One legitimate counterpoint is that during the last 500 years
mainstream Christianity has evolved to embrace tolerance and religious
freedom. Lutheran churches, for instance, have formally repudiated
Luther's anti-Semitic writings, whereas equally repellent anti-Jewish
rhetoric is standard fare in much of the Arab press today.
But it is far from certain that this evolution was due to something
inherent in Christian teachings rather than to other circumstances.
While the split caused by the Reformation initially led to bloody
religious wars, it was eventually recognized that some degree
of tolerance was necessary to preserve civil peace. The secular
ideals that arose from the Enlightenment also played a major role.
Meanwhile, church authorities often actively resisted religious
liberty. The idea that individuals have the right to practice
and preach whatever religion--let alone irreligion--they choose
was denounced as dangerous lunacy by a succession of popes throughout
the 19th century and well into the 20th. In Pope Pius XII stated
that "error and false religions cannot be the object of a
natural right." This stance did not change until 1965, with
the Second Vatican Council and Pope Paul VI's decree Dignitatis
Humanae.
In an October 2001 essay in The New York Times Magazine, Andrew
Sullivan, himself a Catholic, wrote, "It seems almost as
if there is something inherent in religious monotheism that lends
itself to...terrorist temptation. If you believe that there is
an eternal afterlife and that endless indescribable torture awaits
those who disobey God's law, then it requires no huge stretch
of imagination to make sure that you not only conform to each
diktat but that you also encourage and, if necessary, coerce others
to do the same."
Not that religion should be singled out as the source of intolerance:
The worst acts of individual or state-sponsored terrorism during
the last 100 years were driven by aggressively secular ideologies
that promised an earthly paradise. It's more accurate to say that
every belief system that lays claim to the One Truth carries within
it the seeds of violent intolerance.
Searching the texts of various faiths to discover which is the
most inherently bellicose may be an interesting exercise, but
what's relevant is whether there is something in Islamic culture
today that encourages the spread of violent fanaticism. Some scholars
who reject attempts to demonize Islam itself nonetheless agree
that Al Qaeda-style terrorism is not a fringe phenomenon but a
reflection of a dangerous and pervasive brand of Islamic extremism.
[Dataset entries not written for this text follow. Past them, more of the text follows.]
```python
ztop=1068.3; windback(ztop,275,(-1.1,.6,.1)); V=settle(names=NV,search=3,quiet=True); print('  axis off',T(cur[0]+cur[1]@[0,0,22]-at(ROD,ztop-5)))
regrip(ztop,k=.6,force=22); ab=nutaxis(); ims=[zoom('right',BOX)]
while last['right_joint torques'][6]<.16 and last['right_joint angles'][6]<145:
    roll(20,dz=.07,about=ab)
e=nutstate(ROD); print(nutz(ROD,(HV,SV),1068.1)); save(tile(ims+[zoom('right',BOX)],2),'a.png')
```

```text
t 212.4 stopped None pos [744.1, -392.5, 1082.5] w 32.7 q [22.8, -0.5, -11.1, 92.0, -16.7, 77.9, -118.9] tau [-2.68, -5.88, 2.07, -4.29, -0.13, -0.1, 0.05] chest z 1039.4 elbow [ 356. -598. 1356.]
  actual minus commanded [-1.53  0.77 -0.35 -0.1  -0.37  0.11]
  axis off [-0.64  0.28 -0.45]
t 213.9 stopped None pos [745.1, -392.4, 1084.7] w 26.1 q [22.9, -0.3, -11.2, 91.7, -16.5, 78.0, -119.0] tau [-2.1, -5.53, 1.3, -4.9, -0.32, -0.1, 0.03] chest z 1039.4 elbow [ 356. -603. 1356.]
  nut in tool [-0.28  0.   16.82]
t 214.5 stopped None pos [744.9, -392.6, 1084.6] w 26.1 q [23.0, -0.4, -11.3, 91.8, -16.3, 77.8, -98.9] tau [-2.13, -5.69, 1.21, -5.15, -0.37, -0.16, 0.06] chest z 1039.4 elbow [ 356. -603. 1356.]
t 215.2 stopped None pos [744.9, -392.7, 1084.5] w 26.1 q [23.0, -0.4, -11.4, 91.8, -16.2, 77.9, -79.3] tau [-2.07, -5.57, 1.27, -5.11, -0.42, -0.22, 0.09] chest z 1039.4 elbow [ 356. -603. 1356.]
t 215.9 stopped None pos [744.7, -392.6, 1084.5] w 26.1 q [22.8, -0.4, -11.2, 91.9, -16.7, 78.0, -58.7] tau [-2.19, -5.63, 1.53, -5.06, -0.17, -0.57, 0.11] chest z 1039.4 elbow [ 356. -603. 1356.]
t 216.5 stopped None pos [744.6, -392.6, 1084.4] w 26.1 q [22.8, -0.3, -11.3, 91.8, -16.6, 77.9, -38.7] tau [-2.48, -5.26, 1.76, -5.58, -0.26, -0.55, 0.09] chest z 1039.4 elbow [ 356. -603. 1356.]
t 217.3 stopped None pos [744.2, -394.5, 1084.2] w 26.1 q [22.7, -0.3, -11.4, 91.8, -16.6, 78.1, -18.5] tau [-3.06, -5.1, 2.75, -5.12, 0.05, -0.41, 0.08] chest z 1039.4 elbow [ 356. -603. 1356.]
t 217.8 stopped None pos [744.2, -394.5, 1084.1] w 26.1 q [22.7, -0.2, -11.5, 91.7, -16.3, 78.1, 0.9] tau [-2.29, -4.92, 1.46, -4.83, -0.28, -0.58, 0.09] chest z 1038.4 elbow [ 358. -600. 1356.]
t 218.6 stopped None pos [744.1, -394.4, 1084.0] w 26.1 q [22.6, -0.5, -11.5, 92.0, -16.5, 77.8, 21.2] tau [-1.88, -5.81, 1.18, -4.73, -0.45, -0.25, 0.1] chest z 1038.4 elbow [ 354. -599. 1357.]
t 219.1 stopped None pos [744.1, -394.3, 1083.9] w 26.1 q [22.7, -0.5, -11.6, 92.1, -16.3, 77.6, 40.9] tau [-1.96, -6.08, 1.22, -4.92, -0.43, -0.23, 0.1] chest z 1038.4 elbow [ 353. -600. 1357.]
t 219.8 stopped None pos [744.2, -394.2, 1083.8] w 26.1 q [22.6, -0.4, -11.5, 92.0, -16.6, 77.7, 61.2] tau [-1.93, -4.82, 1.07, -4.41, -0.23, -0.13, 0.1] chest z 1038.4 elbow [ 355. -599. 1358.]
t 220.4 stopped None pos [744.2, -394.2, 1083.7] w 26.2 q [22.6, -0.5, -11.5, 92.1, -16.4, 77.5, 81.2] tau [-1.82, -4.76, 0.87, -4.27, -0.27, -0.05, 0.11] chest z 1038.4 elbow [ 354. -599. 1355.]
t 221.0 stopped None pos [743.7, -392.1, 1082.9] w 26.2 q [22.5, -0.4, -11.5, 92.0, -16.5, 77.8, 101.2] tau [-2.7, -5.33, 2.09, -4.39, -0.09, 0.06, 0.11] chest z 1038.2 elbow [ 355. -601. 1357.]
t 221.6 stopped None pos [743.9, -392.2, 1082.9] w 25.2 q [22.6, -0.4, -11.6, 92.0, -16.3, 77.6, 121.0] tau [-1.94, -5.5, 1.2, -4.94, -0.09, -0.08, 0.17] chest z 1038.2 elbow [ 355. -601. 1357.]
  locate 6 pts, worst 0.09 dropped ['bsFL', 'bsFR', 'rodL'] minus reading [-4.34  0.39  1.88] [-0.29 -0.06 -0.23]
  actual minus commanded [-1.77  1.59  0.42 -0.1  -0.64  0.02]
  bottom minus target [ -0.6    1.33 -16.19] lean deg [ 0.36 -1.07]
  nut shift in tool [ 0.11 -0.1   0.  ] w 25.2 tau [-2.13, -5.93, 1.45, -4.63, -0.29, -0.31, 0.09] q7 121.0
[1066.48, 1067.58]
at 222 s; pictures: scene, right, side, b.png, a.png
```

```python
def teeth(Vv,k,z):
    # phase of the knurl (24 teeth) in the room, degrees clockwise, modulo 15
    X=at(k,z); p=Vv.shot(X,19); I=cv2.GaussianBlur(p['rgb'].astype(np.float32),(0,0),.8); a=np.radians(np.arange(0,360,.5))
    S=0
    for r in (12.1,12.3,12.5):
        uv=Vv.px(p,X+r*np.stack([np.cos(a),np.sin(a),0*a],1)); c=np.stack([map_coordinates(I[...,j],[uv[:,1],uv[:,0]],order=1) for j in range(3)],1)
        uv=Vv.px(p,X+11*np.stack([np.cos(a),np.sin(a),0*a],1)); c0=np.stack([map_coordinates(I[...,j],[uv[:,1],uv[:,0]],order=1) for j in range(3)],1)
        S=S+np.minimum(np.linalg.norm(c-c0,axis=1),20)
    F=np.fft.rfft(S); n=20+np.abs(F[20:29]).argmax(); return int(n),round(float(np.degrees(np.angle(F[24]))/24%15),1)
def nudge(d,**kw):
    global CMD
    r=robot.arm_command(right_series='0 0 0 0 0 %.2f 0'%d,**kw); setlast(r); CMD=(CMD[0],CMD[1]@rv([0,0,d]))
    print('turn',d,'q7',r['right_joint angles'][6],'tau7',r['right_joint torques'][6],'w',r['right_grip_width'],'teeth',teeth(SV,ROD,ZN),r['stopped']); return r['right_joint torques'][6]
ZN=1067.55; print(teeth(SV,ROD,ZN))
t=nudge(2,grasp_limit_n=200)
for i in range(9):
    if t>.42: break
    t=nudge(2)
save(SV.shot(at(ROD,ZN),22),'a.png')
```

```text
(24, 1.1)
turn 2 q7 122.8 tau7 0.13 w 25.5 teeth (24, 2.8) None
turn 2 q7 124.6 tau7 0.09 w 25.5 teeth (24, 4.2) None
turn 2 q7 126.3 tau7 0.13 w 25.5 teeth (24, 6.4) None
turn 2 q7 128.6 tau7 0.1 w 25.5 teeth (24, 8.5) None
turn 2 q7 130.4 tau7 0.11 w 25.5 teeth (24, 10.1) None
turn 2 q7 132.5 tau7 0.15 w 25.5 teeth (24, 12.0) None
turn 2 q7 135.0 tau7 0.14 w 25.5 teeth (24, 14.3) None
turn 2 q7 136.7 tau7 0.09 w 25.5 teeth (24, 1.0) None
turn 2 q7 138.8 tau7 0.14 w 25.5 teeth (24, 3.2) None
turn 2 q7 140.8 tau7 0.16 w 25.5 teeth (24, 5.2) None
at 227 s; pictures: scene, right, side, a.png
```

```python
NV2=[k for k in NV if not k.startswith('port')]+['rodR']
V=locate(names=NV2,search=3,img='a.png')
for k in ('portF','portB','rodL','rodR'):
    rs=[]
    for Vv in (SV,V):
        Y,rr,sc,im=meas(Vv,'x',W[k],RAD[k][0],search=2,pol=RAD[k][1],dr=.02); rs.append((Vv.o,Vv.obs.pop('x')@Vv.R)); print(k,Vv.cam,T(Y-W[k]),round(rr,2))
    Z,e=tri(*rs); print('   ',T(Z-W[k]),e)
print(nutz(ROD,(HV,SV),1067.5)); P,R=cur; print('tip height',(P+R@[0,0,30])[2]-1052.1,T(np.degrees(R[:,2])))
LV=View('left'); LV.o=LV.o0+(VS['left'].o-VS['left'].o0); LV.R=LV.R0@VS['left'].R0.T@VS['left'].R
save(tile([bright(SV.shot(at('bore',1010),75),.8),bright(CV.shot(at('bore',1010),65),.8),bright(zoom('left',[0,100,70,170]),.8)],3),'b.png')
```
Why this extremism has emerged is a complicated question that
includes a mix of historical, social, economic, and religious
factors.
The inescapable fact is that in many places around the globe
Islam has been backsliding toward more rigid and intolerant orthodoxy,
culminating in the rise of the Taliban in Afghanistan. Yet the
same hatred of secularism and modernity that animates Muslim radicals,
in a more moderate form, has also driven the rise of Christian
religious fundamentalism in the West.
This is not to say that Pat Robertson and Jerry Falwell would
send young men to blow themselves up in discos or fly airplanes
into buildings, or that the Southern Baptist Convention, which
passed a resolution a few years ago urging wives to "submit
graciously" to their husbands, wants to impose Talibanesque
restrictions on women. But in their railings against sexual freedom,
women's liberation, pornography, godlessness, and other purported
evils of modernity, the two groups do mirror each other eerily.
After September 11, Falwell famously declared that "the
pagans, and the abortionists, and the feminists, and the gays
and lesbians who are actively trying to make that an alternative
lifestyle, the ACLU, People for the American Way--ail of them
who have tried to secularize America" had helped cause the
attacks. The terrorists who actually carried them out might agree.